In a world dominated by political tribalism, you’re expected to condemn things the other group does while excusing your group for doing the same thing. If you apply the same standards to both, you’re mocked for “bothsidesism.” Hypocrisy is an obligation.
Many of the things which Trump has done have precedents in previous administrations; he’s just carried them to their outer limits. Democratic and Republican presidents alike have conducted wars not declared by Congress. After a mysterious meeting in the Biden White House, Amazon put some books on the “Do Not Promote” list. The ACLU actively supported Biden’s attempt to write off student loans, which would have been a federal expenditure by executive decree.
The rightness or wrongness of a government action doesn’t depend on which party backs it. Understanding what the US government is doing today requires understanding what it has done before. The imperial presidency and Congressional cowardice go back a long way. For example, the president’s State of the Union address was originally a written report. Woodrow Wilson (a strong competitor for “worst president ever”) began the monarchial practice of speaking in person to an assembled Congress; since then, it’s become a bombastic ceremony where the president tells Congress what he wants them to do. Democrats and Republicans alike have participated in this mockery of the separation of powers, so it’s “bothsidesism” to object.

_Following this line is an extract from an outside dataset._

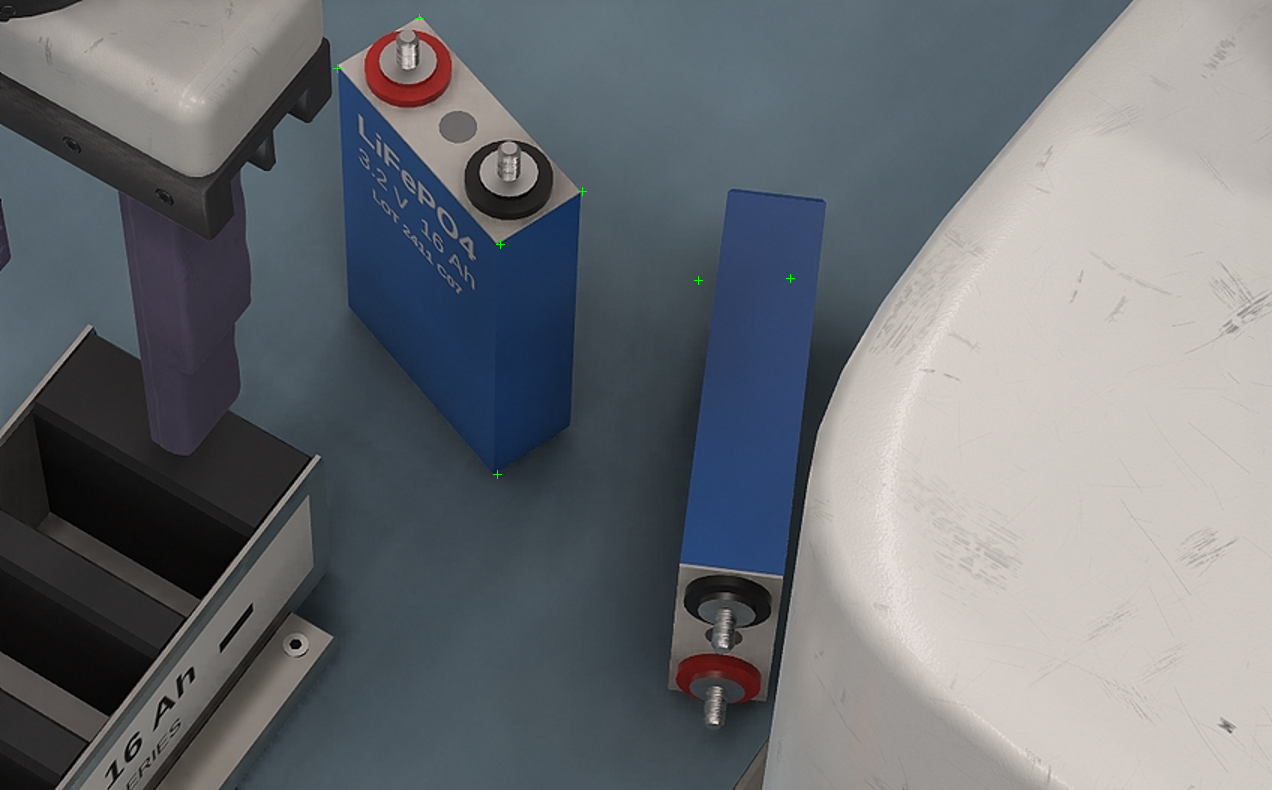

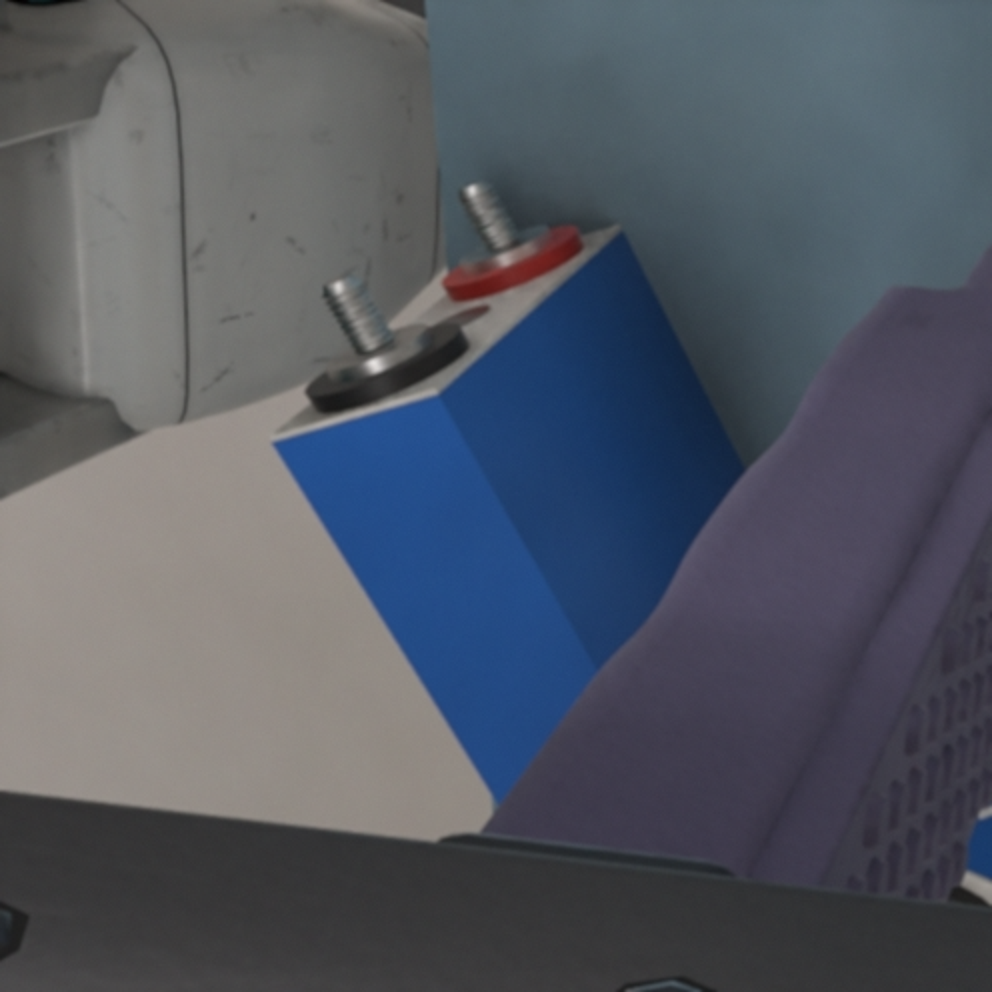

Saying “Both sides do it” is sometimes an excuse or distraction, especially when it comes from one of the sides doing it. It isn’t offered to justify the action but to discredit the critic. Often it’s accompanied by the claim — often a lie — that the critic said nothing when the other side did the same thing.
False equivalence is a different issue. If one person pilfers petty cash and another engages in armed robbery, saying just that they both steal isn’t satisfactory. Trump has in many ways exceeded the precedents he’s built on. The “Constitution-free zone doctrine,” which holds the Border Patrol can question people anywhere within a hundred miles of the coast or border, is terrible, but having masked thugs grab people off the street without a warrant or probable cause is far worse. The War on Drugs has excused many outrageous actions, but outright extrajudicial killings take it to a new level. On the other hand, he still hasn’t signed an executive order to send an entire ethnic group to concentration camps or legislation that locked people away for years for criticizing the government. Democratic presidents did those things. It’s legitimate and sometimes necessary to observe that both sides have done bad things but one is much worse.
If there’s any hope for getting the United States out of its current catastrophe, it has to come from understanding how we got there. That requires knowing and criticizing the actions of all the major participants. “Bothsidesism” is a necessity.